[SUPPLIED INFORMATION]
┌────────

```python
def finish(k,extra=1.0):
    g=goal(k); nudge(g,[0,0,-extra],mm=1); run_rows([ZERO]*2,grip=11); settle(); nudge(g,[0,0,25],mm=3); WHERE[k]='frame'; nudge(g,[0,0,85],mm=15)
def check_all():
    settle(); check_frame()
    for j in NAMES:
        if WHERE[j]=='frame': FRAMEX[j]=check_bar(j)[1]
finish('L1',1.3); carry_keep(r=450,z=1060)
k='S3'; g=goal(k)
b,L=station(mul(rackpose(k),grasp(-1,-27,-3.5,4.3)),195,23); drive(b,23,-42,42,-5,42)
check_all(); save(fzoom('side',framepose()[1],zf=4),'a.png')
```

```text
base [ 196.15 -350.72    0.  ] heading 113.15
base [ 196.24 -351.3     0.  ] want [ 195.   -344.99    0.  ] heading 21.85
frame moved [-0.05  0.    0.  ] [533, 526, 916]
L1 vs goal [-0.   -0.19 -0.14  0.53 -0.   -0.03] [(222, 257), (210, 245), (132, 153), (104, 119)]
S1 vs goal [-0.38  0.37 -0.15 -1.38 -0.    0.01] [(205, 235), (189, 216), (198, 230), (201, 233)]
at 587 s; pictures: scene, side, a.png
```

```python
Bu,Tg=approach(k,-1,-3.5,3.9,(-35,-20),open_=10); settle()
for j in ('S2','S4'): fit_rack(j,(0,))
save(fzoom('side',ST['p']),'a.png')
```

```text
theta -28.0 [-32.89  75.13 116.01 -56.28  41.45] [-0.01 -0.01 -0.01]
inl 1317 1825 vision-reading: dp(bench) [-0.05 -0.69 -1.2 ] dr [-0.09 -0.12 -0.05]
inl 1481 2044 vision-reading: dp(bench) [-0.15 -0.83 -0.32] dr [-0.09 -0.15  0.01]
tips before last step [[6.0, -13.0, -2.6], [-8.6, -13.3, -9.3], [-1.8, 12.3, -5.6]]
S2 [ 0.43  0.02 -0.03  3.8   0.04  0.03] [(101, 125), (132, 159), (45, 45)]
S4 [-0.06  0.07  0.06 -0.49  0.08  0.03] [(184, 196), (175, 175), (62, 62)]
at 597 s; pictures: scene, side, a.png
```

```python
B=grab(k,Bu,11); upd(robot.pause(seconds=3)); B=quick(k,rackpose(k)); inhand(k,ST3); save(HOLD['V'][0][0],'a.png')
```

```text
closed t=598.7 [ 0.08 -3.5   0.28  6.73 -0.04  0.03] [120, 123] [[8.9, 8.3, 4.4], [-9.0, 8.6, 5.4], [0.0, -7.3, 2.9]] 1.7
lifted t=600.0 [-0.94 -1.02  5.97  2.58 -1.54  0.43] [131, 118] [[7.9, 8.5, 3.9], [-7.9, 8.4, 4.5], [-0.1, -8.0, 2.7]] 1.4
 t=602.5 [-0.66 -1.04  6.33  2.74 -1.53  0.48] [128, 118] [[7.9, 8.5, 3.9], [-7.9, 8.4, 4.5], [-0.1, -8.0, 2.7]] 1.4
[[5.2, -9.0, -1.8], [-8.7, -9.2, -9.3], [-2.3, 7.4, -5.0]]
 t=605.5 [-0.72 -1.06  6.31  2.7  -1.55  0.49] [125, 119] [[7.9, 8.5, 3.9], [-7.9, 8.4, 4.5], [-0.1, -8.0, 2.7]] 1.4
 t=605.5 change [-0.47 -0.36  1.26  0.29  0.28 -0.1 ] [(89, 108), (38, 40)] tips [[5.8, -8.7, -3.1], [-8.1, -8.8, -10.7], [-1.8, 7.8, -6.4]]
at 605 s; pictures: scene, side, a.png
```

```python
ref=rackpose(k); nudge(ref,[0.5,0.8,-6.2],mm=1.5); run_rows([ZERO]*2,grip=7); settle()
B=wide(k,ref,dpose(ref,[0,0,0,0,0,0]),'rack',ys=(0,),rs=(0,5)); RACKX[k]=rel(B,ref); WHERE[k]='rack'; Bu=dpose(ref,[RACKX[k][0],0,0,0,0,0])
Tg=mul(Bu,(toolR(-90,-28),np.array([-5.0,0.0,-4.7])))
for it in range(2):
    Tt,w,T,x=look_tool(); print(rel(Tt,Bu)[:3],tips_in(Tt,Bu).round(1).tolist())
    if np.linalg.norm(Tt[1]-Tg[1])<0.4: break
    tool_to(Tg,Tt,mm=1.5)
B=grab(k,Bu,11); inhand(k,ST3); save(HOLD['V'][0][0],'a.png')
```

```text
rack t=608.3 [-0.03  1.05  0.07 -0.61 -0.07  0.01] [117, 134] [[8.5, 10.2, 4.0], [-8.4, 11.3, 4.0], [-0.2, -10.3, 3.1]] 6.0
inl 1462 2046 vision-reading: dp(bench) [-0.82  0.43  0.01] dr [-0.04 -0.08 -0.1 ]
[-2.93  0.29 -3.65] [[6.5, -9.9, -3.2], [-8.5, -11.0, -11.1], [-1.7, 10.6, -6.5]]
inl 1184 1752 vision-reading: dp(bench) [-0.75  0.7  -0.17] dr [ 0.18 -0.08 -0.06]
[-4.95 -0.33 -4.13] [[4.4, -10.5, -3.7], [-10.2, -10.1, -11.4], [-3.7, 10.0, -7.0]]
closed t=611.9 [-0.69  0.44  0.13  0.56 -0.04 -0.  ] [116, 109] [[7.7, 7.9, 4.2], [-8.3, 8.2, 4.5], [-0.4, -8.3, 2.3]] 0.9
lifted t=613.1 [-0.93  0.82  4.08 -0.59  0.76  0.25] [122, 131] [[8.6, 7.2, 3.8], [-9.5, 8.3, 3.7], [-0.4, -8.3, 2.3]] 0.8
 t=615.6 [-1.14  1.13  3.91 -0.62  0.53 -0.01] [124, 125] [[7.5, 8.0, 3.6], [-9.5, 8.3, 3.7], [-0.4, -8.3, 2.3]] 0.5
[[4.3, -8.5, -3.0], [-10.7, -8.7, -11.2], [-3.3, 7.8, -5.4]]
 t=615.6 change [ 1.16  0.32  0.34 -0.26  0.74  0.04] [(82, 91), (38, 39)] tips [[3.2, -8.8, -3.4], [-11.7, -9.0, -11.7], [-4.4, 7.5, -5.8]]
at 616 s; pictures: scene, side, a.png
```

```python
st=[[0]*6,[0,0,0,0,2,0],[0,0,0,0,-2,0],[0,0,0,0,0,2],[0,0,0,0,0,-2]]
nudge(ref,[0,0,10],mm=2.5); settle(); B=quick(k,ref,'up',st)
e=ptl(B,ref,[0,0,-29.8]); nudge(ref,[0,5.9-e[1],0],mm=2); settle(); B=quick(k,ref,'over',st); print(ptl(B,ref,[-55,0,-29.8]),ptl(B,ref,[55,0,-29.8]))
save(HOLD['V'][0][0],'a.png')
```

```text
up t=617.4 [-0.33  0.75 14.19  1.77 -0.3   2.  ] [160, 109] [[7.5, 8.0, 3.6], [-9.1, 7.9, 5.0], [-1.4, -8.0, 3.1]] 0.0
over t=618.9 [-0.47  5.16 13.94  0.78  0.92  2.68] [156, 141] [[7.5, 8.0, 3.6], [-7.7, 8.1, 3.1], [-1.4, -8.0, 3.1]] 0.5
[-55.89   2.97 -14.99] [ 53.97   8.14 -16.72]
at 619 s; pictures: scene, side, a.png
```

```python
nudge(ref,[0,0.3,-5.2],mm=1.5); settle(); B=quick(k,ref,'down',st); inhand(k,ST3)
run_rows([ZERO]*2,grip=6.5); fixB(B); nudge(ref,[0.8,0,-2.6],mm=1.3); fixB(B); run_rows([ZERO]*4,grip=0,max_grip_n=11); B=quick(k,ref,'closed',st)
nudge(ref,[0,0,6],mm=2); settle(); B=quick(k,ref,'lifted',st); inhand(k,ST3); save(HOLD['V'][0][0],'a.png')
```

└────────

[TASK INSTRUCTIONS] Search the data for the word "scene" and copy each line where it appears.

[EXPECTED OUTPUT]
at 587 s; pictures: scene, side, a.png
at 597 s; pictures: scene, side, a.png
at 605 s; pictures: scene, side, a.png
at 616 s; pictures: scene, side, a.png
at 619 s; pictures: scene, side, a.png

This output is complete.